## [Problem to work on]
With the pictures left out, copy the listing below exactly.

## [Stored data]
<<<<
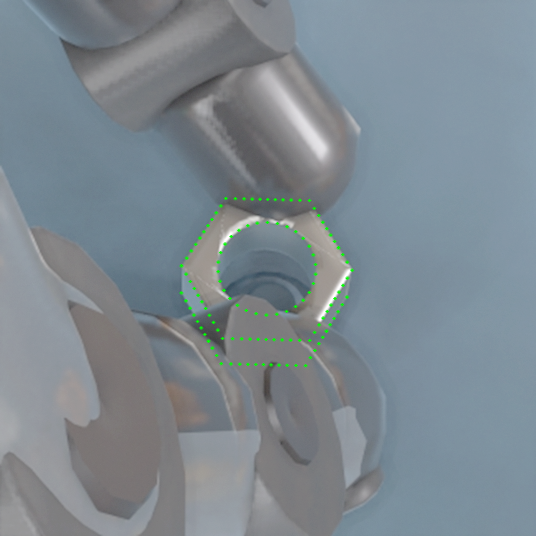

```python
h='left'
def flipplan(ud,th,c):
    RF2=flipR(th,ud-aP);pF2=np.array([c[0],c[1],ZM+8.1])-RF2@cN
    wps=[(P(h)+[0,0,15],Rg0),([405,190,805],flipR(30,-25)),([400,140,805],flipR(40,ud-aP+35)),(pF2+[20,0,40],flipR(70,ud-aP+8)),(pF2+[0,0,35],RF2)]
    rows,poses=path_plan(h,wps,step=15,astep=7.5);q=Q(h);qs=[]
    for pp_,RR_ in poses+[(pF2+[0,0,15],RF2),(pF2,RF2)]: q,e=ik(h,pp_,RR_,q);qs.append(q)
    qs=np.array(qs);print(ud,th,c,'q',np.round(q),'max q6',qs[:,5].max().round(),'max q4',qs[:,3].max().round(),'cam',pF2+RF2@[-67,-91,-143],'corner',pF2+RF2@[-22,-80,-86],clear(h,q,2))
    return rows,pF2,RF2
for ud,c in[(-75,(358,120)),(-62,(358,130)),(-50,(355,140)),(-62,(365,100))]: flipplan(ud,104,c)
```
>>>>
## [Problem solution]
```python
h='left'
def flipplan(ud,th,c):
    RF2=flipR(th,ud-aP);pF2=np.array([c[0],c[1],ZM+8.1])-RF2@cN
    wps=[(P(h)+[0,0,15],Rg0),([405,190,805],flipR(30,-25)),([400,140,805],flipR(40,ud-aP+35)),(pF2+[20,0,40],flipR(70,ud-aP+8)),(pF2+[0,0,35],RF2)]
    rows,poses=path_plan(h,wps,step=15,astep=7.5);q=Q(h);qs=[]
    for pp_,RR_ in poses+[(pF2+[0,0,15],RF2),(pF2,RF2)]: q,e=ik(h,pp_,RR_,q);qs.append(q)
    qs=np.array(qs);print(ud,th,c,'q',np.round(q),'max q6',qs[:,5].max().round(),'max q4',qs[:,3].max().round(),'cam',pF2+RF2@[-67,-91,-143],'corner',pF2+RF2@[-22,-80,-86],clear(h,q,2))
    return rows,pF2,RF2
for ud,c in[(-75,(358,120)),(-62,(358,130)),(-50,(355,140)),(-62,(365,100))]: flipplan(ud,104,c)
```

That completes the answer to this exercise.